The resistance of the series combination of two resistances is \(\mathrm{S}\), when they are joined in parallel the total resistance is \(\mathrm{P}\) If $S=n P\(, then the minimum possible value of \)n$ is.... (A) 4 (B) 3 (C) 2 (D) 1

Short Answer

Expert verified
The minimum possible value of \(n\) is 4. (A)

Step by step solution

01

Recall the formulas for calculating resistance in series and parallel

Let's denote the two resistances as \(R_1\) and \(R_2\).
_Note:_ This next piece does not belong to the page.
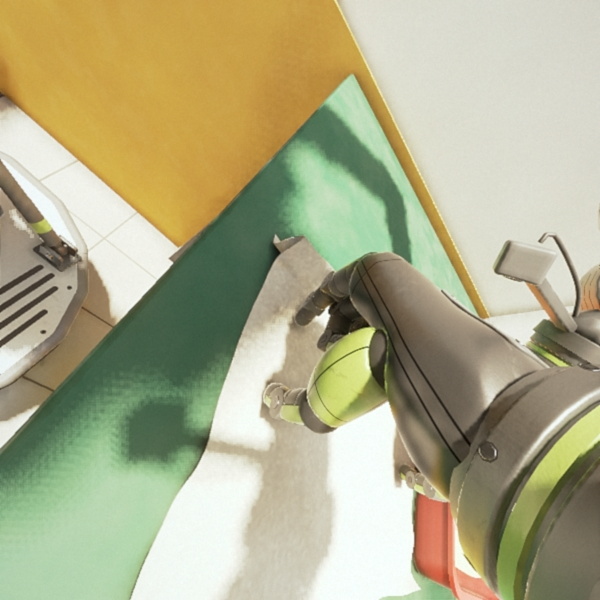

The formula for calculating the total resistance in series (\(S\)) and parallel (\(P\)) are as follows: For series: \(S = R_1 + R_2\) For parallel: \(\displaystyle P = \frac{R_{1} R_{2}}{R_{1} +R_{2}}\) We are given that \(S = nP\) and our task is to find the minimum value of \(n\).
02

Substitute the formulas for series and parallel into the equation

Replace the values of \(S\) and \(P\) with their respective formulas from Step 1 into the equation \(S = nP\): \(R_1 + R_2 = n \cdot \frac {R_1R_2}{R_1+R_2}\)
03

Simplify the equation and eliminate common terms

The equation from Step 2 can be simplified by multiplying both sides by \((R_1+R_2)\): \((R_1 + R_2)^2 = n R_1 R_2\) Now, expand the left side of the equation: \(R_1^2 + 2R_1R_2 + R_2^2 = n R_1 R_2\)
04

Minimize the value of n

To find the minimum value of \(n\), we will look for the minimum possible non-negative difference between the left side and right side of the equation. This occurs when the equation becomes an equality, which means the right term of the left side (\(R_1^2 + R_2^2\)) should be as small as possible. The smallest value for the sum of squares of two positive values (as resistances are always positive) occurs when both \(R_1\) and \(R_2\) are equal. In that case, \(R_1 = R_2\) Now, substitute this condition into the equation from Step 3: \((R_1 + R_1)^2 = n R_1 R_1\) \(4R_1^2 = n R_1^2\)
05

Solve for n

Now divide both sides by \(R_1^2\) to find the minimum possible value of n: \(n = \frac{4R_1^2}{R_1^2}\) \(n = 4\) So, the minimum possible value of \(n\) is 4, which corresponds to option (A).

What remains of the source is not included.